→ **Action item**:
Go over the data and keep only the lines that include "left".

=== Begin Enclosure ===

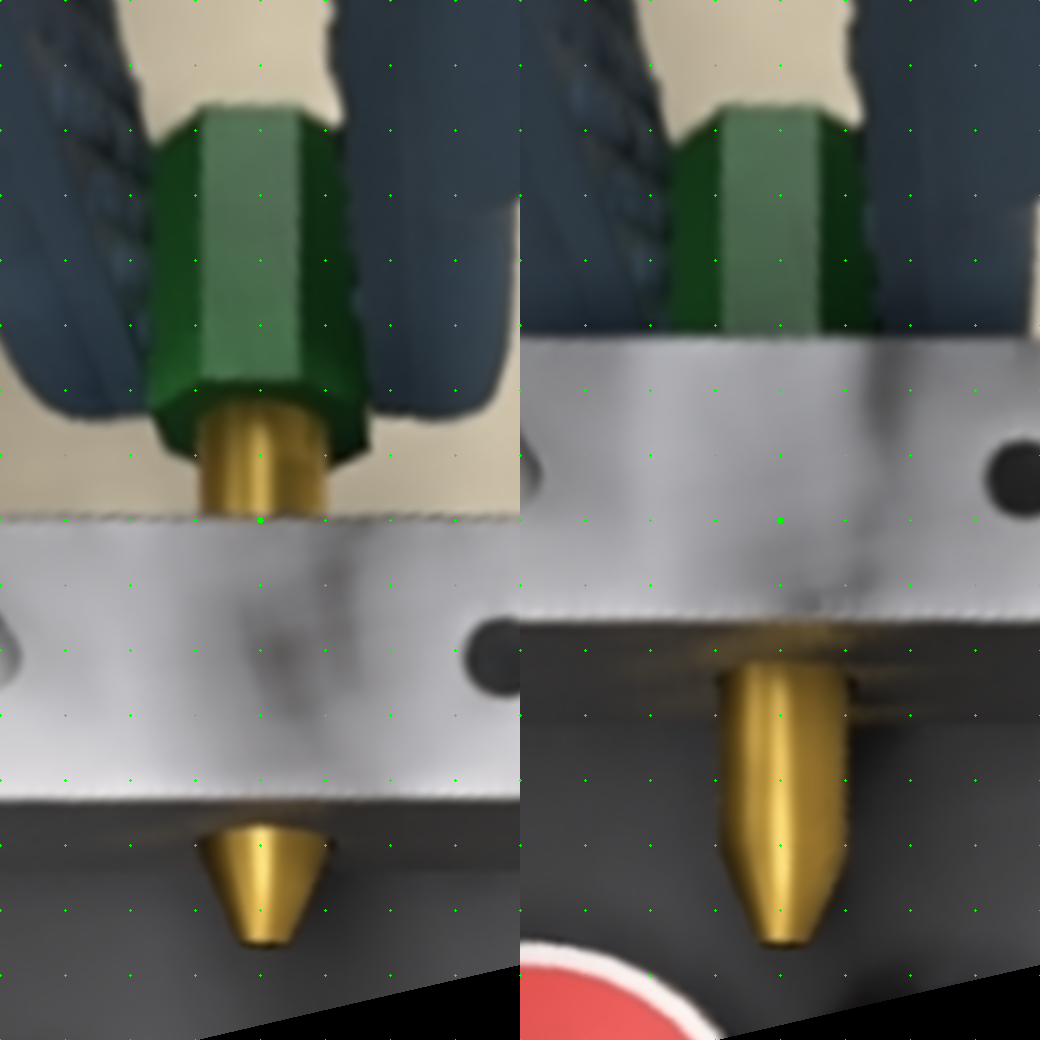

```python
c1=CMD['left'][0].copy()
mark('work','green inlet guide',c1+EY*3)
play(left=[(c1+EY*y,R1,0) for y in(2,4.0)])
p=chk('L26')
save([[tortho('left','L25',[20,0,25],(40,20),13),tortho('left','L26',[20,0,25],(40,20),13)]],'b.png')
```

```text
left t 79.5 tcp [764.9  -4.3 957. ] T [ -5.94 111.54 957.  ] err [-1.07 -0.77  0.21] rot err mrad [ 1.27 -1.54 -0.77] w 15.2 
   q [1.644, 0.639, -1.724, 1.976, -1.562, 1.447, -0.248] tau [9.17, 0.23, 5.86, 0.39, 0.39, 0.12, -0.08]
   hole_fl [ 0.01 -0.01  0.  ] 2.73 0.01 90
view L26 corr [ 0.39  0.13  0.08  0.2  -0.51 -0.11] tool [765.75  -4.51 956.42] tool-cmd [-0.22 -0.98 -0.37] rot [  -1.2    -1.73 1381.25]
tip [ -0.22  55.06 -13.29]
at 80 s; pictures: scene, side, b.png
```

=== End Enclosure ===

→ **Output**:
c1=CMD['left'][0].copy()
play(left=[(c1+EY*y,R1,0) for y in(2,4.0)])
save([[tortho('left','L25',[20,0,25],(40,20),13),tortho('left','L26',[20,0,25],(40,20),13)]],'b.png')
left t 79.5 tcp [764.9  -4.3 957. ] T [ -5.94 111.54 957.  ] err [-1.07 -0.77  0.21] rot err mrad [ 1.27 -1.54 -0.77] w 15.2 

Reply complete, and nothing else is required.